In Dresden haben es neben Stollenfest und Striezelmarkt auch der Jägerhof, der ja alljährlich eine aparte Weihnachtsausstellung mit umfangreichem Begleitprogramm ausrichtet, sowie der Christmas Garden in Pillnitz, der Weihnachts-Circus auf dem Volksfestgelände und das Adventskonzert des Kreuzchors im Rudolf-Harbig-Stadion, das Sehn schlicht als Dynamostadion führt, in das Buch geschafft. Auch im Dresdner Umland wurde von Sehn vieles auserkoren, mit in das Werk aufgenommen zu werden, etwa das Landschloss in Pirna-Zuschendorf. Dort findet alle zwei Jahre eine Weihnachtstellung statt, die von Christrosen in den verschiedensten Farben und Formen umrahmt wird. 2020 stehen die Lichterhäuser aus dem Erzgebirge im Mittelpunkt.

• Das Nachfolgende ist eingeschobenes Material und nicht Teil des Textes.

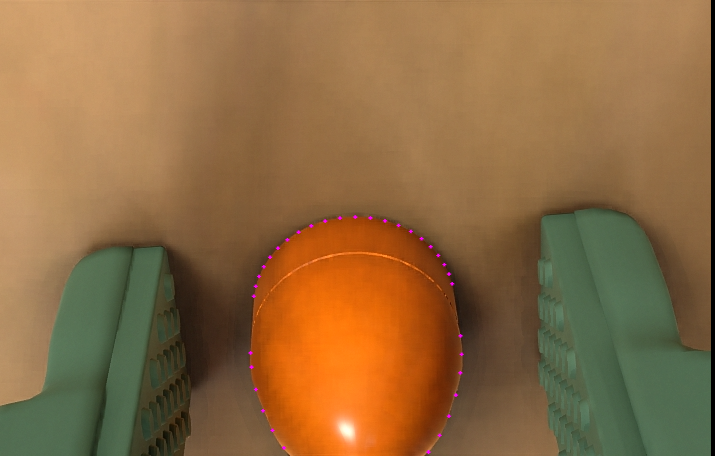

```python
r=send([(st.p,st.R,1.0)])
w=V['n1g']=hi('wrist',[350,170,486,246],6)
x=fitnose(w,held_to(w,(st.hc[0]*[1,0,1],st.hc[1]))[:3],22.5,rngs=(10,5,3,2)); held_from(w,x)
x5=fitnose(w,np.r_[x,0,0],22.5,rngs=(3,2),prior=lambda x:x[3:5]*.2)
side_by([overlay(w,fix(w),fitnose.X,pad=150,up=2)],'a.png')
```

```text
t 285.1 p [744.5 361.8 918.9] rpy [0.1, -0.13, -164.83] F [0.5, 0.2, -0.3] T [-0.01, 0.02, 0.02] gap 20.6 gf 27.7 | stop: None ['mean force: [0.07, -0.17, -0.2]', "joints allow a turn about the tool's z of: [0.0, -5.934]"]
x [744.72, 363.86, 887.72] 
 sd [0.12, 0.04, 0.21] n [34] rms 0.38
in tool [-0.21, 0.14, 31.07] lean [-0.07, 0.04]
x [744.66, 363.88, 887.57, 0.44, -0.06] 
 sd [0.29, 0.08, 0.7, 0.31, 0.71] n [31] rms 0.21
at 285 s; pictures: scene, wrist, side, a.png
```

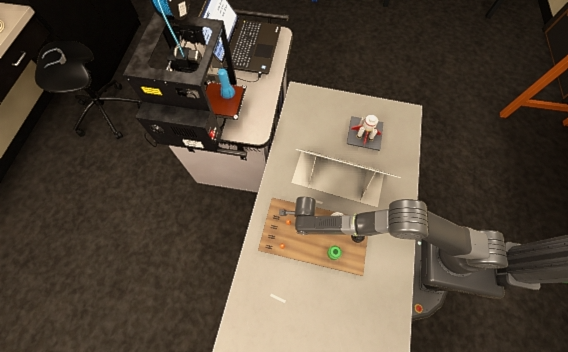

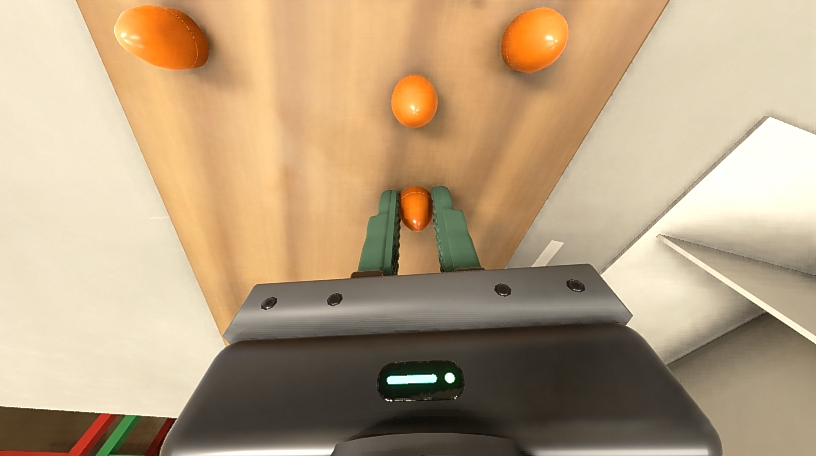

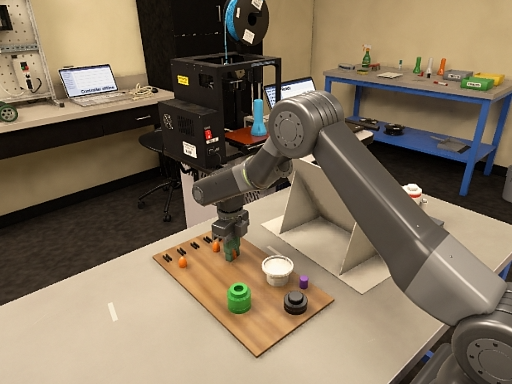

Ein Piks in den Hintern lässt Eule Rosalie zwinkern

Mit einigen der angeführten Bewertungen ist das so eine Sache. Chemnitz als „Best Christmas City?“ Echt jetzt? Gut, kann natürlich sein, Sehn führt leider nicht an, in welchem Jahr Chemnitz die beste Weihnachtsstadt war. Es gibt in der Tat eine Organisation namens Christmasworld, die zusammen mit der Bundesvereinigung City- und Stadtmarketing Deutschland e.V. und dem Fachmagazin Public Marketing den Wettbewerb „Best Christmas City“ ausruft, bei dem sich Städte bewerben können. Gewinner in der Kategorie „Großstadt ab 100 000 Einwohnern“ war 2018 das „schöne“ Essen, auf Platz zwei und drei folgten dann noch Kiel und Ludwigshafen am Rhein.

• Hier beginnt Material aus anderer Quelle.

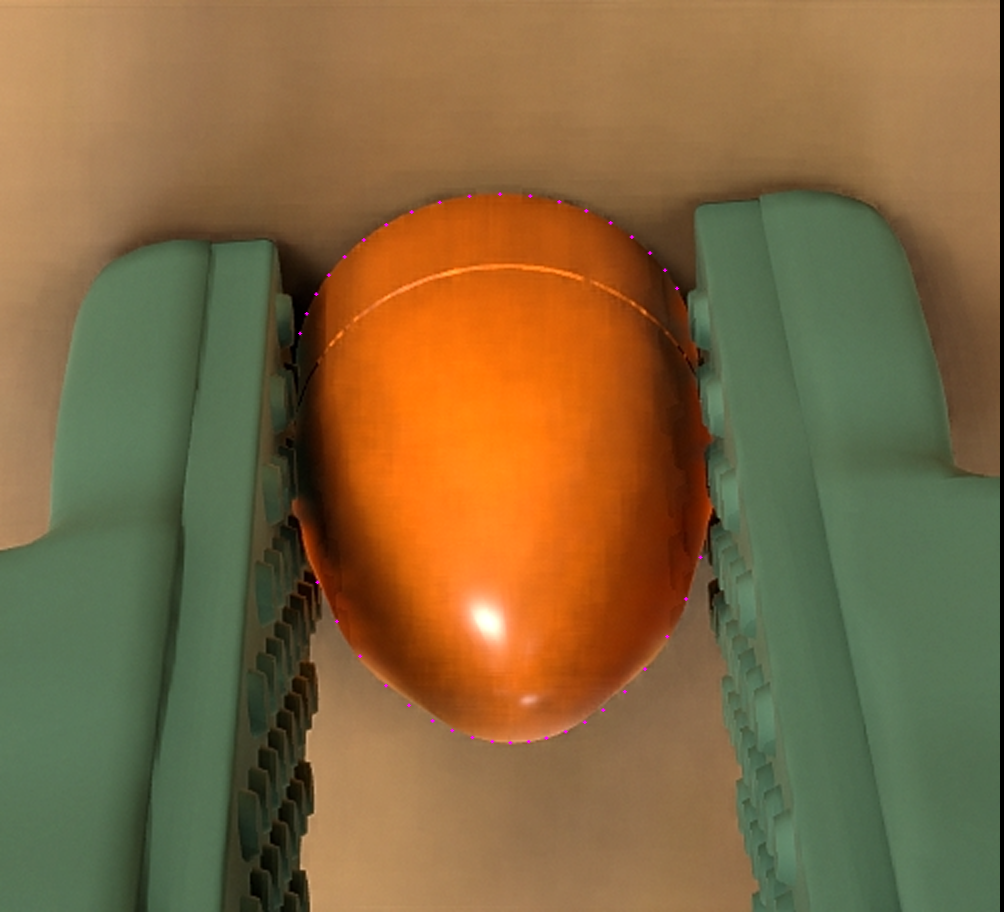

Aber trotz kleiner Mängel gibt das Buch so manche Anregung für einen Ausflug, wird man beim Lesen in eine anheimelnde Stimmung versetzt, verspürt man den Drang, Hand an Bratäpfel, Pfefferkuchen und Glühwein zu legen. Und auch so manches Detail lässt einen schmunzeln. Etwa wenn Sehn daran erinnert, dass bei den Dreharbeiten zum Film „Drei Haselnüsse für Aschenbrödel“ die Eule Rosalie gelegentlich mit einem Strohhalm einen Piks in den Hintern bekam – sonst wäre es nämlich nichts damit geworden, dass sie im Film immer so geheimnisvoll zwinkert.

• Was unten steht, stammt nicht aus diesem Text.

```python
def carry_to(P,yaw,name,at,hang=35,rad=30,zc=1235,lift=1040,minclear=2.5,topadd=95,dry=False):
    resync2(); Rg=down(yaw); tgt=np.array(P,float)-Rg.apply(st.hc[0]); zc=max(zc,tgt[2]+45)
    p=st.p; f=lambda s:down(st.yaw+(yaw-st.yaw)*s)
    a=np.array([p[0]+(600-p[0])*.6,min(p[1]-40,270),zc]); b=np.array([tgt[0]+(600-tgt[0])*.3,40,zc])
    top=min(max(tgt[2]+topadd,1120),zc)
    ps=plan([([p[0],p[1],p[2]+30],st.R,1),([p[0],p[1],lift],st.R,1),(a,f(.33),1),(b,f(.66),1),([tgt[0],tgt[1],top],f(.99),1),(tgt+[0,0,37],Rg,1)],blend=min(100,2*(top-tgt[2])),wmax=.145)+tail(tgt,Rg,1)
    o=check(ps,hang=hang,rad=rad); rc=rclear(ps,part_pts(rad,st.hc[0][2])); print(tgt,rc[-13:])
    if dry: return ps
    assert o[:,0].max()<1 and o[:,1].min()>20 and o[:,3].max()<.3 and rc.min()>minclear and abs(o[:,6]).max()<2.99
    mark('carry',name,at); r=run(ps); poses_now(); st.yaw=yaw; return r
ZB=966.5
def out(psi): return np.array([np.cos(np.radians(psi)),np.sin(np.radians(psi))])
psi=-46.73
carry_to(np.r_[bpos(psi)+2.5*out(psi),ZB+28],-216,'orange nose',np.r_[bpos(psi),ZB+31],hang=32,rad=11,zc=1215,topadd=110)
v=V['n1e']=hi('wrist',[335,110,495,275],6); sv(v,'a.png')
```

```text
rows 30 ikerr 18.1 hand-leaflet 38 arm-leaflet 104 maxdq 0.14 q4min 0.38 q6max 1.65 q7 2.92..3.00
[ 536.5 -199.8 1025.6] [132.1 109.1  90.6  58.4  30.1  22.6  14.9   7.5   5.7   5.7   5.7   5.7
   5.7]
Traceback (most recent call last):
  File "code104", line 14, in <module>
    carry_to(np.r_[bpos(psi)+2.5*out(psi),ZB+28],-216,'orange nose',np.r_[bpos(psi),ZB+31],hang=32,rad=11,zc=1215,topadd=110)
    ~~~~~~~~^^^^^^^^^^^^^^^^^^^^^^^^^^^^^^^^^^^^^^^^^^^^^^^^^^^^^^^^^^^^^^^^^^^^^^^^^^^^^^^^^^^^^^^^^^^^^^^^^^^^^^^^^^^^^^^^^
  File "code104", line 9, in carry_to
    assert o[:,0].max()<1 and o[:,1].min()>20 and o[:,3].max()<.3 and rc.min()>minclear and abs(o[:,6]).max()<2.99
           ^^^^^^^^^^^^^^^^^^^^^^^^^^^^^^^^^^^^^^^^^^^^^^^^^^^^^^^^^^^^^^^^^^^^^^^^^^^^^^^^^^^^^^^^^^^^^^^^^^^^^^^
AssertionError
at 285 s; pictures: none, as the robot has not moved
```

Dietmar Sehn: Adventszauber in Sachsen – Die 50 schönsten Weihnachtsmärkte und Ausflugsziele. Sutton Verlag, 144 Seiten, ca. 80 Abbildungen, ISBN: 978-3-96303-030-7 Quelle: PR

Der Autor stellt das Buch am Donnerstag, 14 Uhr, im „Leubentreff“ der Volkssolidarität, Reisstraße 7, vor.